The new version for the query logics is

Map<Integer, Map<Integer, Long>> results = new HashMap<>();

public long passengers(int x, int y) {
if (adjacency.get(x).size() > adjacency.get(y).size()) {
return passengers(y, x);
}
// assert x has fewer neighbors than y

return results.computeIfAbsent(x, x2 -> new HashMap<>())
.computeIfAbsent(y, y2 -> computePassengers(x, y));
}

private long computePassengers(int x, int y) {
long p = 0;
for (Edge leg1: adjacency.get(x).values()) {
if (leg1.b == y) {
p += 2 * leg1.capacity;
continue;
}

Edge leg2 = adjacency.get(leg1.b).get(y);
if (leg2 == null) {
continue;
}

p += Math.min(leg1.capacity, leg2.capacity);
}
return p;
}

Conclusion


Simple approaches did not fit problem constraints.

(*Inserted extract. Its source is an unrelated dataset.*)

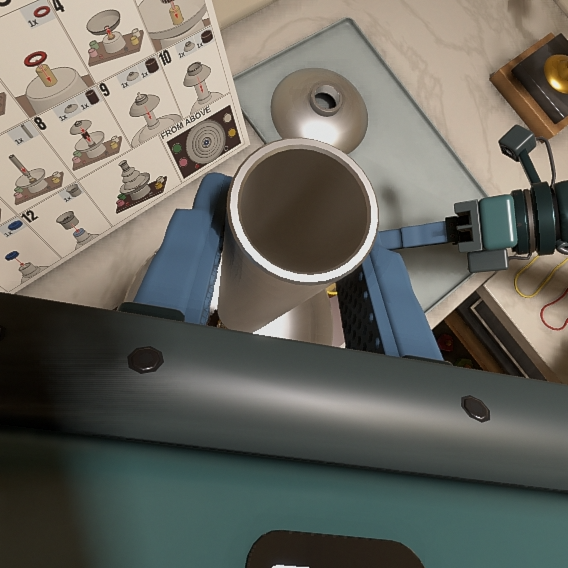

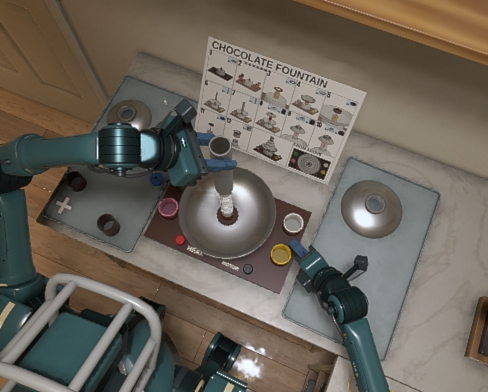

We looked at doing offline computation. To get query in O(1), caching all values required O(N^2) space complexity. Calculating them was O(M^2) runtime complexity. Both size are impractical.

For online computation, 1 query's runtime was at first O(M) with optimized data structure using map in adjacency list.

It turned out that simple further optimizations such as caching previous queries and picking node with smaller degree did the trick to reduce overall runtime from O(Q*M) down to O(Q^(1/2)*M).